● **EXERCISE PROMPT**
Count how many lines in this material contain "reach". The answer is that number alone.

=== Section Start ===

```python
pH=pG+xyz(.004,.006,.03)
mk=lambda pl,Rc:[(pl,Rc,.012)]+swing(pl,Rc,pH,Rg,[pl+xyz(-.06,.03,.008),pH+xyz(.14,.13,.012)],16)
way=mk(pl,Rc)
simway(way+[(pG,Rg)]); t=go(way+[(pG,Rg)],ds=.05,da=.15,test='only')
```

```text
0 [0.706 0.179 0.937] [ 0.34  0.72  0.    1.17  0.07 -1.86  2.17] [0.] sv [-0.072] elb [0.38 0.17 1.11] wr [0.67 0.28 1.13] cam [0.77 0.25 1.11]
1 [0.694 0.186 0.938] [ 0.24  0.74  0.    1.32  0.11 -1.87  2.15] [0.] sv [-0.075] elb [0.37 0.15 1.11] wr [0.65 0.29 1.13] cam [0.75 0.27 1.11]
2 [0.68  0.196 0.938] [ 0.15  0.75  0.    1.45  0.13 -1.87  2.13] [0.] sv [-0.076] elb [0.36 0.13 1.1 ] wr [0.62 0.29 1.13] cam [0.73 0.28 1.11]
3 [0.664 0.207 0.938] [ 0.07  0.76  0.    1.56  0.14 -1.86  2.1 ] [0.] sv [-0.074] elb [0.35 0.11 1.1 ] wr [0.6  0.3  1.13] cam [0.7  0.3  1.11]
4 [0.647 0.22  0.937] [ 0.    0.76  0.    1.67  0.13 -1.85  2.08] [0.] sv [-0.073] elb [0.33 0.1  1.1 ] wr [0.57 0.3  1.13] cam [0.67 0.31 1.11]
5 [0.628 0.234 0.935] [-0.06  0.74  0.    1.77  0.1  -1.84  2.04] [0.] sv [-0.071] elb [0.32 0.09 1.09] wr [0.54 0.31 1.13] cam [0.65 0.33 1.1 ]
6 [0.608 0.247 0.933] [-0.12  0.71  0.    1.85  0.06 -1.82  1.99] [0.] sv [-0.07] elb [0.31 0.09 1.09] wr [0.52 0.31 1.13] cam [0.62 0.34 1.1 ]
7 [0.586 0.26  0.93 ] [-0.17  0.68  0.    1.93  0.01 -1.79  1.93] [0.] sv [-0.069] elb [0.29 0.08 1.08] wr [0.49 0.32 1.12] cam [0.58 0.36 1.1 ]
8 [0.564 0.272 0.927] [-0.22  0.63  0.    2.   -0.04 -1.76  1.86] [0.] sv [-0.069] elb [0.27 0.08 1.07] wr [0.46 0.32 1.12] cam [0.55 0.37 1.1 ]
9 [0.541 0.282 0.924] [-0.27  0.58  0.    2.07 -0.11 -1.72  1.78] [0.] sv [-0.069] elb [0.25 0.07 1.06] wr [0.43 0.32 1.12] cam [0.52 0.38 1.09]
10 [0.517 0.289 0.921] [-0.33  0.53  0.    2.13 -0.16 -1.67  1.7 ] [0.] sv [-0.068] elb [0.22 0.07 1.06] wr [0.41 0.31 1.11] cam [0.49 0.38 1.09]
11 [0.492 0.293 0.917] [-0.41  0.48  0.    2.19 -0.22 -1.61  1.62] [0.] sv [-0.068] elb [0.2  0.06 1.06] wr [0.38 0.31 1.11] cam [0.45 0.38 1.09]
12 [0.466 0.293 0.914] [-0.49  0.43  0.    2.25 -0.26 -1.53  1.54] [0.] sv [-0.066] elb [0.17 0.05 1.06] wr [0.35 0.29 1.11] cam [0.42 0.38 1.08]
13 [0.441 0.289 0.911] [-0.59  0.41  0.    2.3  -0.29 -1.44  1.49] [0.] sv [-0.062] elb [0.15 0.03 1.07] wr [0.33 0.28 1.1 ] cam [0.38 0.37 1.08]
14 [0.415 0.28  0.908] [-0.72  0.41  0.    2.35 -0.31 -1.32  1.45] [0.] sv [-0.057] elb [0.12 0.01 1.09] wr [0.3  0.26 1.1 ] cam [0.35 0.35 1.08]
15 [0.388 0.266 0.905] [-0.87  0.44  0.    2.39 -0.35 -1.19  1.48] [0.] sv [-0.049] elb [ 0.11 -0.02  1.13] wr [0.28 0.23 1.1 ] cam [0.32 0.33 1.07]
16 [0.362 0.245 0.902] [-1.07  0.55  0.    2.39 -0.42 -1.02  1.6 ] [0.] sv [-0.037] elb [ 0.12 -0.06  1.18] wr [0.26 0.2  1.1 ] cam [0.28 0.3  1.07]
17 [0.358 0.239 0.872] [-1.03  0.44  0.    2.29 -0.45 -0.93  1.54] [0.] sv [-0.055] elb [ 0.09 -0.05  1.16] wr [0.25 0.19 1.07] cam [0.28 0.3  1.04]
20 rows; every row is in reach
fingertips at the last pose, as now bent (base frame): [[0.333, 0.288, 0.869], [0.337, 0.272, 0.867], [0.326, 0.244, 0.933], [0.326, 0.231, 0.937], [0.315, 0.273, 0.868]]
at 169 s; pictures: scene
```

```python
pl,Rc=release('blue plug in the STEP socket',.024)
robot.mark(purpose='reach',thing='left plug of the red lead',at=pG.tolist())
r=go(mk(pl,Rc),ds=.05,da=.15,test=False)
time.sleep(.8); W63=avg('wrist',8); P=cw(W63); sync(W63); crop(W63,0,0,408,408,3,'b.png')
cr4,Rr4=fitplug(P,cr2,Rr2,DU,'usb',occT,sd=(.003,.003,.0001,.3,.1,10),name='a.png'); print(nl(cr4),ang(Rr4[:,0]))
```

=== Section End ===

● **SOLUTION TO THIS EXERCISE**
2